Monday, December 5, 2011

Mrs. Claus is a Lush!

Like many families, we uphold the ELF ON THE SHELF tradition.  However, when I signed up for this "FUN" tradition, I was surprised at how much work is involved with this little fellow.

When O was three years old her best friend from preschool, Ella, told her all about this ELF ON THE SHELF that came to her house around Thanksgiving.  The story goes that every night the elf leaves the shelf and flies back to Santa to give him a report on the comings and goings of the children in the house.  Each morning he returns to another spot and the children in the house search for him until he is found, only to repeat the process day after day until Christmas when he heads off with Santa in the sleigh.  Thank goodness it isn't all year round!  It’s like having another child. 

Most importantly, the elf is never to be touched or his magic will disappear.  Children can tell him whatever they wish Santa to bring them for Christmas and he will relay the information.  (I guess it beats standing in line holding shopping bags and puffy ski coats for over an hour to sit on Santa's lap at a crowded mall.) 

O named her elf, Elfie.  There's an amazing website you can go and register your elf and print out an adoption certificate.  It's very fancy.  Also on this website there are many games kids like to play along with crafts and coloring pages.  O wakes up every morning and goes to bed every evening begging to log on to elfontheshelf.com.

The whole process takes important planning and preparation on the part of us parents.  Each year it seems to get more difficult to hide our forgetfulness in moving our "magical" Elfie.  For example, this year O has been telling Elfie where to sit when he returned from his intel mission to the North Pole.  He was on the bookshelf one morning and she wanted to draw him, so she asked him to come back and sit on her easel the next day so it would be easier to see him.  I find myself asking my husband via text or email: a.) if he moved the elf and b.) if he didn't, did he hear where she asked Elfie to come back to so I can place him there.  Who knew text and email would come in so handy in the same household!  Now I’d just like to stuff a voice activated recorder down his tights. 

Last year when we forgot to move the elf after a late night martini Christmas party, O came to the side of my bed and said, "Mommy, wake up.  Elfie didn't move, but it's not because I was bad, it's because he was sitting so low that I believe our dog licked him and his magic went away.  I sure hope his magic comes back."  I replied, "I'm certain it will as soon as I get rid of this pounding headache and the cat that slept in my mouth last night."  Apparently, Elfie doesn’t appease hangovers.  (Surprising as I’ve heard Mrs. Claus is a lush.  Who wouldn’t with a husband always hanging out with elves and talking to animals!)

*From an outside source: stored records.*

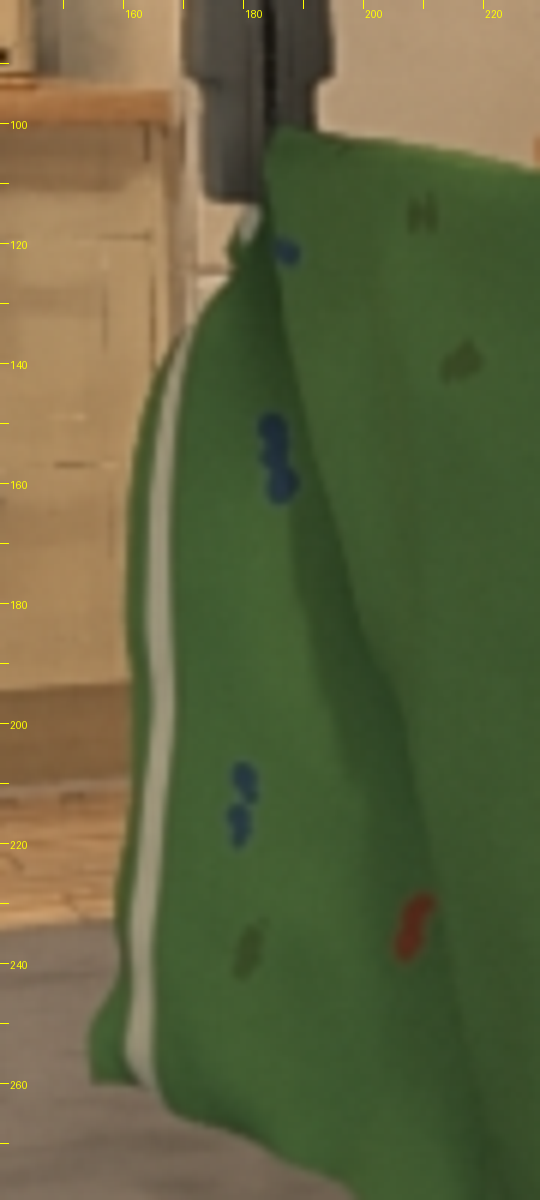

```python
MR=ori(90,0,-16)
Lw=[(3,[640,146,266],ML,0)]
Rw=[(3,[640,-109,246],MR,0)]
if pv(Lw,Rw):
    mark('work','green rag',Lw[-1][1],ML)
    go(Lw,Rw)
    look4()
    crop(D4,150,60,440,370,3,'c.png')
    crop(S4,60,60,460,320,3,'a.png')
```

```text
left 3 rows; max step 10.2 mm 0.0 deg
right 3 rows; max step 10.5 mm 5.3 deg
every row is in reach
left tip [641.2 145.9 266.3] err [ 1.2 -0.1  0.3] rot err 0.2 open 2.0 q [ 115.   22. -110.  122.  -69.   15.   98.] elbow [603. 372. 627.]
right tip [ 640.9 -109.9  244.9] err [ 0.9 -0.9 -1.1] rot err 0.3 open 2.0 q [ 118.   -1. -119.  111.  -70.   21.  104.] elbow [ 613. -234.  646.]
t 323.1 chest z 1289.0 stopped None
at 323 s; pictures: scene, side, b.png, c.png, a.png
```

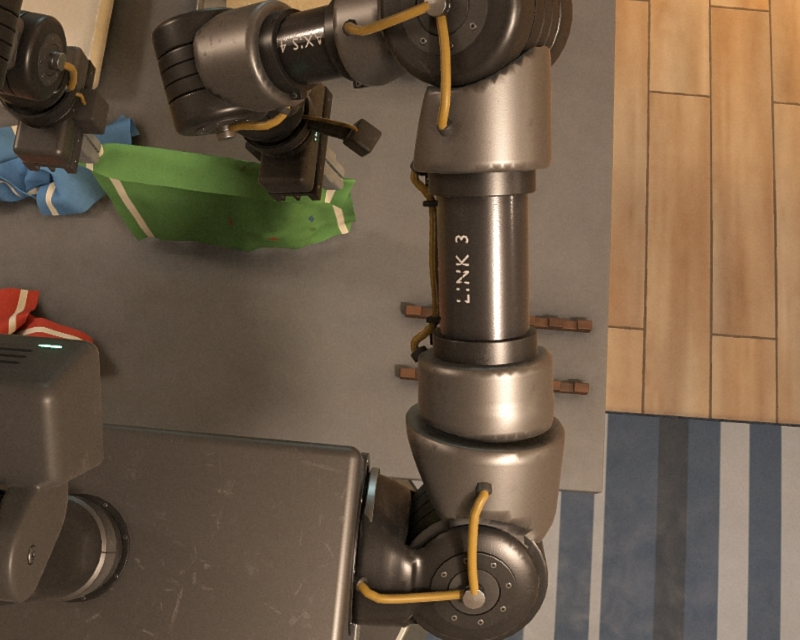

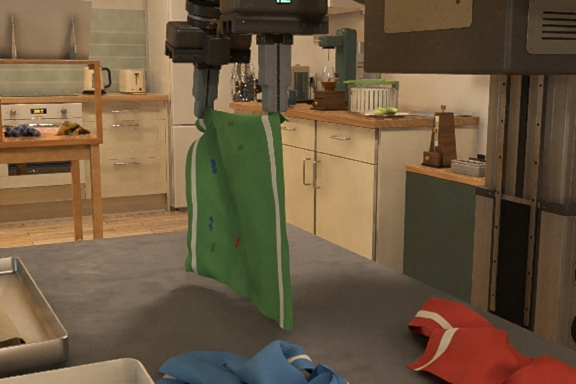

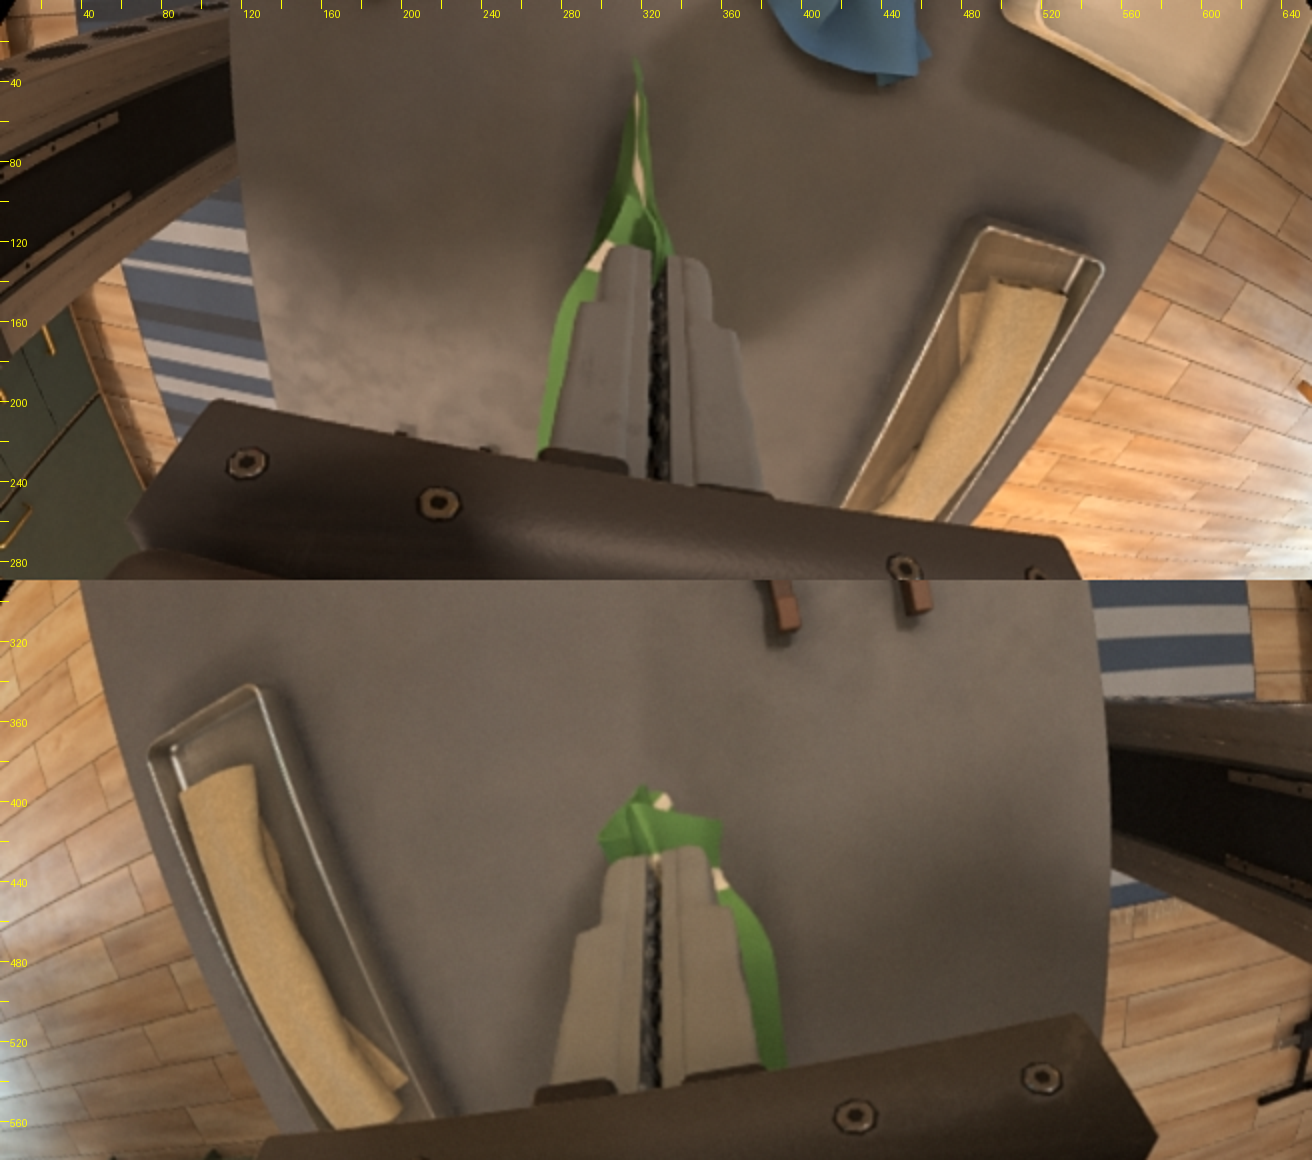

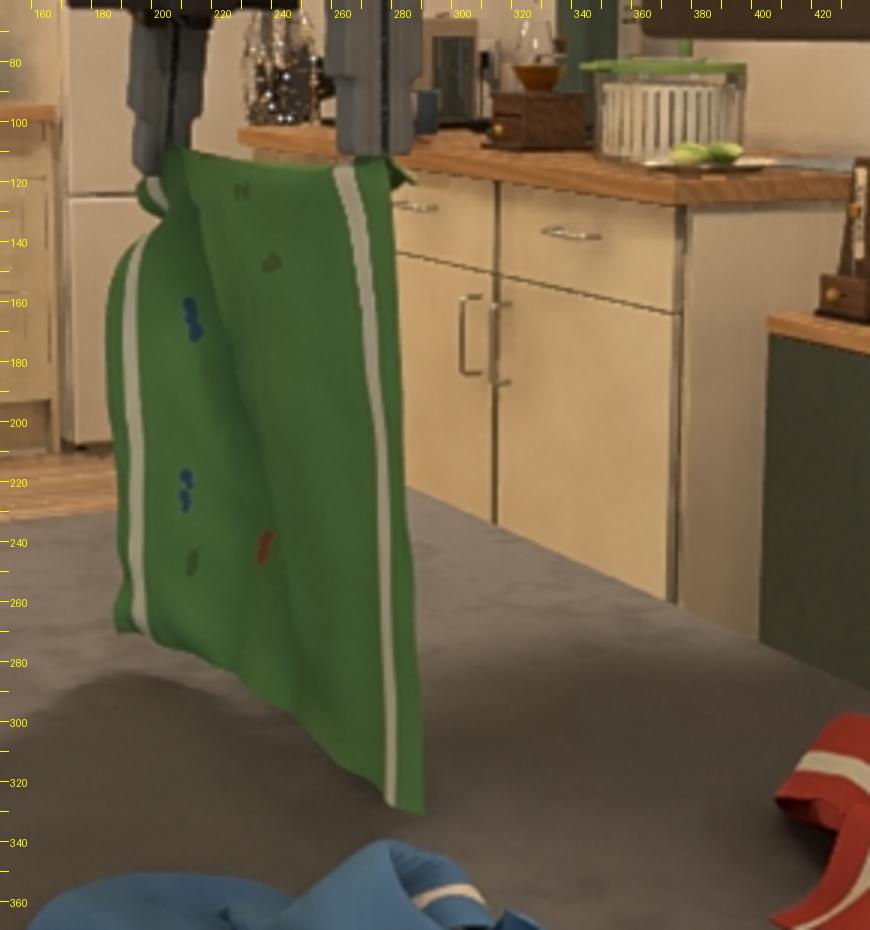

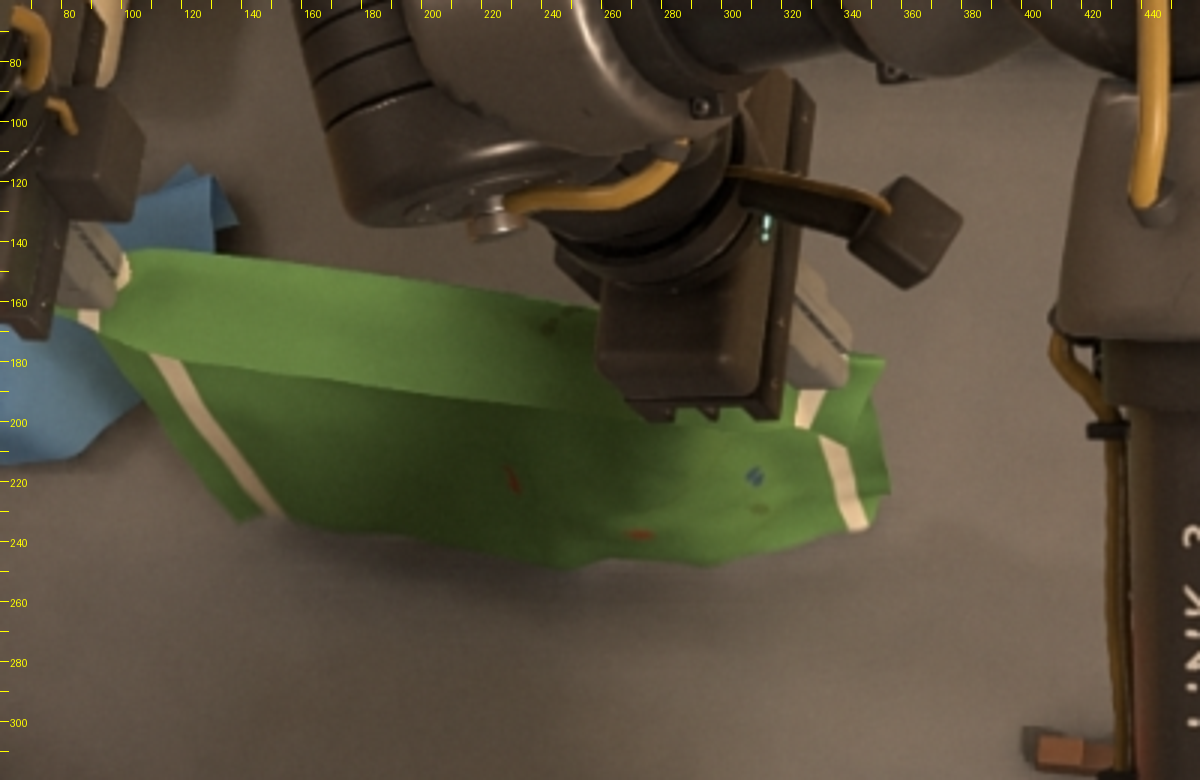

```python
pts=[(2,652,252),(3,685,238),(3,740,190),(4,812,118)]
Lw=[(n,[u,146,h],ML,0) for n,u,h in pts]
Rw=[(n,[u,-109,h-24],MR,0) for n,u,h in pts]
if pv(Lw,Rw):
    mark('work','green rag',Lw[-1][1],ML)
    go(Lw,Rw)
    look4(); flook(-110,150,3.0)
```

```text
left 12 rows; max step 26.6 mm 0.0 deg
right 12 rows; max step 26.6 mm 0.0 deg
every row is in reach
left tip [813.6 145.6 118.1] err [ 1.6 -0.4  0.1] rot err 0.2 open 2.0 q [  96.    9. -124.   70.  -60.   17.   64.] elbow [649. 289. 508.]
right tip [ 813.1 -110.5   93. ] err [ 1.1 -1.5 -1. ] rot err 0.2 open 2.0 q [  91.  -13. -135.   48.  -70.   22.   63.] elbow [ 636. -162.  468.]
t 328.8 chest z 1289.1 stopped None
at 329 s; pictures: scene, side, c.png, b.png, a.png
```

This morning O awoke to tell me that she was going downstairs to find Elfie.  I tried to talk her into taking a bath first, but no dice.  I took a gamble that my husband remembered.  He had.  Tomorrow I may not be so lucky!  Kindergarten SUCKS!

1 comment:

  1. I swear I need to stop drinking during advent now - we've already had to do TWO emergency morning-time elf moves. It's really hard to distract three kids while one of us stealthfully relocated Xavier, our elf. We're only in year 2 of our elf, and I hate him already!!